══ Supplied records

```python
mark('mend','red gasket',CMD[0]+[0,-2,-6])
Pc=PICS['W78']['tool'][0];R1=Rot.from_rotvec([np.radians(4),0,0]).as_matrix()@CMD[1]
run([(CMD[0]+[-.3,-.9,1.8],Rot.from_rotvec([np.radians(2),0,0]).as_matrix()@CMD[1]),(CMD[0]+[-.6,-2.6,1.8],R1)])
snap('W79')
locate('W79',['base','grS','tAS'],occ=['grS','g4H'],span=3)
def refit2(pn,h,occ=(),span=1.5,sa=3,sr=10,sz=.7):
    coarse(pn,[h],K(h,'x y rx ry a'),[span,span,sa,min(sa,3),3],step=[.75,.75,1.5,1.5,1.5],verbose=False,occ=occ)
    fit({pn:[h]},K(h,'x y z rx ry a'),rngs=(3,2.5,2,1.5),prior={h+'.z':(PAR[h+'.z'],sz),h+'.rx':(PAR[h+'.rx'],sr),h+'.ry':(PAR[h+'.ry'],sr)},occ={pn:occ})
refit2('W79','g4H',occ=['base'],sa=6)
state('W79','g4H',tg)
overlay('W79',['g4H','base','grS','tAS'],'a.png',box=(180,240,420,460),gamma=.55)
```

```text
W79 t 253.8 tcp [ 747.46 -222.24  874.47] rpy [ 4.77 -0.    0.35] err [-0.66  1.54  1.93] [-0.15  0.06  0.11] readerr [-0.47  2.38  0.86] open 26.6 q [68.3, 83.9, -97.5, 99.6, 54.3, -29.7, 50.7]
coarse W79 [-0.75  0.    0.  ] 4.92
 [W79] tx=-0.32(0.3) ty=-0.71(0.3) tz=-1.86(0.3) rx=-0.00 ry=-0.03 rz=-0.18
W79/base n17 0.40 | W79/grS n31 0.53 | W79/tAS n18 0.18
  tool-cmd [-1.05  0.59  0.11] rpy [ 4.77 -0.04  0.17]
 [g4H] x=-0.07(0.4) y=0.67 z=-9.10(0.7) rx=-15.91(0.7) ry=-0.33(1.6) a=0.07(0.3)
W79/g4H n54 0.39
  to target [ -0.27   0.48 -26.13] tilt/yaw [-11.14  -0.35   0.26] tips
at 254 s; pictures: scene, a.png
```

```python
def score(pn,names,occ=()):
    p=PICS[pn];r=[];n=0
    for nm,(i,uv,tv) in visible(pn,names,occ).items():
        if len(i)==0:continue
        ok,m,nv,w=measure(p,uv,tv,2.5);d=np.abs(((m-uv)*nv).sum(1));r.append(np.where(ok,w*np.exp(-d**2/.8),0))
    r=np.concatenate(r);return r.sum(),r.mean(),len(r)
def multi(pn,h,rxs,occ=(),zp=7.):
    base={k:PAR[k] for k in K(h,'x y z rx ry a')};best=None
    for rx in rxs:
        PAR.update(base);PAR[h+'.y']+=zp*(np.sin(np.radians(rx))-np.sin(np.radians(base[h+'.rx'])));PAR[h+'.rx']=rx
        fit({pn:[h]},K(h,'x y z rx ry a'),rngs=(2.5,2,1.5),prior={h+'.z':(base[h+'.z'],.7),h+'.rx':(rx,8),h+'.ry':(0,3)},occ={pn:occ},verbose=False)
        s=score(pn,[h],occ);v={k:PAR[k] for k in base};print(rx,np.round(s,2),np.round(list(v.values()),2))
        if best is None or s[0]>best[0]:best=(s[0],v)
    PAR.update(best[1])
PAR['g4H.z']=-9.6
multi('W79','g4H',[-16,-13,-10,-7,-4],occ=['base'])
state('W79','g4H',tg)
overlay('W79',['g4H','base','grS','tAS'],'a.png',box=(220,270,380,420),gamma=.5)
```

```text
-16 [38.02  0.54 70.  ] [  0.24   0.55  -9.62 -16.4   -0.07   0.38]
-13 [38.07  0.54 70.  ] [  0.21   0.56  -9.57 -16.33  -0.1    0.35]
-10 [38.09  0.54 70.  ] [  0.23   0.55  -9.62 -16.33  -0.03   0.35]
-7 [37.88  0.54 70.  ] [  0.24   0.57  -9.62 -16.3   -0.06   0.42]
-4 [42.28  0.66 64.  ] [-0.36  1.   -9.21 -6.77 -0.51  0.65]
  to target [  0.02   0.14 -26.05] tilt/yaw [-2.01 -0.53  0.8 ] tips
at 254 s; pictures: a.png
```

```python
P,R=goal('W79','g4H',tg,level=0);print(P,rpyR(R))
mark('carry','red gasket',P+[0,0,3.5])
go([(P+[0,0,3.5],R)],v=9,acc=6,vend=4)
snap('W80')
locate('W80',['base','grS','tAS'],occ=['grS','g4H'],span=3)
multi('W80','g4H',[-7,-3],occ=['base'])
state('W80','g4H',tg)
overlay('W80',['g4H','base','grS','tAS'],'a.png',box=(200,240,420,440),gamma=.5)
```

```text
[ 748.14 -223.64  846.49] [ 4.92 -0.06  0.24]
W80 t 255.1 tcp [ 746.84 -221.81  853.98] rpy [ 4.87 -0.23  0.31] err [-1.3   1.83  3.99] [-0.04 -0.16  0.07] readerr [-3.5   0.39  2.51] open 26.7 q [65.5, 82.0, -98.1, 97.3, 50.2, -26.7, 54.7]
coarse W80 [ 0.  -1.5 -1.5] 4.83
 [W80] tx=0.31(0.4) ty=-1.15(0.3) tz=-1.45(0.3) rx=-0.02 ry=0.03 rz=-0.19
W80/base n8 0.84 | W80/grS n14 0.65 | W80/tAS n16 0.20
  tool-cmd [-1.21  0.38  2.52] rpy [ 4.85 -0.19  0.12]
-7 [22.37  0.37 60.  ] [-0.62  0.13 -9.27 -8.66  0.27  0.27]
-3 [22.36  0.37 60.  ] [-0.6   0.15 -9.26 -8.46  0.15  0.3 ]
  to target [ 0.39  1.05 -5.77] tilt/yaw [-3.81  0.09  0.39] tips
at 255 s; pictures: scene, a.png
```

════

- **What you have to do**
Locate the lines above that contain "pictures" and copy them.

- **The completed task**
at 254 s; pictures: scene, a.png
at 254 s; pictures: a.png
at 255 s; pictures: scene, a.png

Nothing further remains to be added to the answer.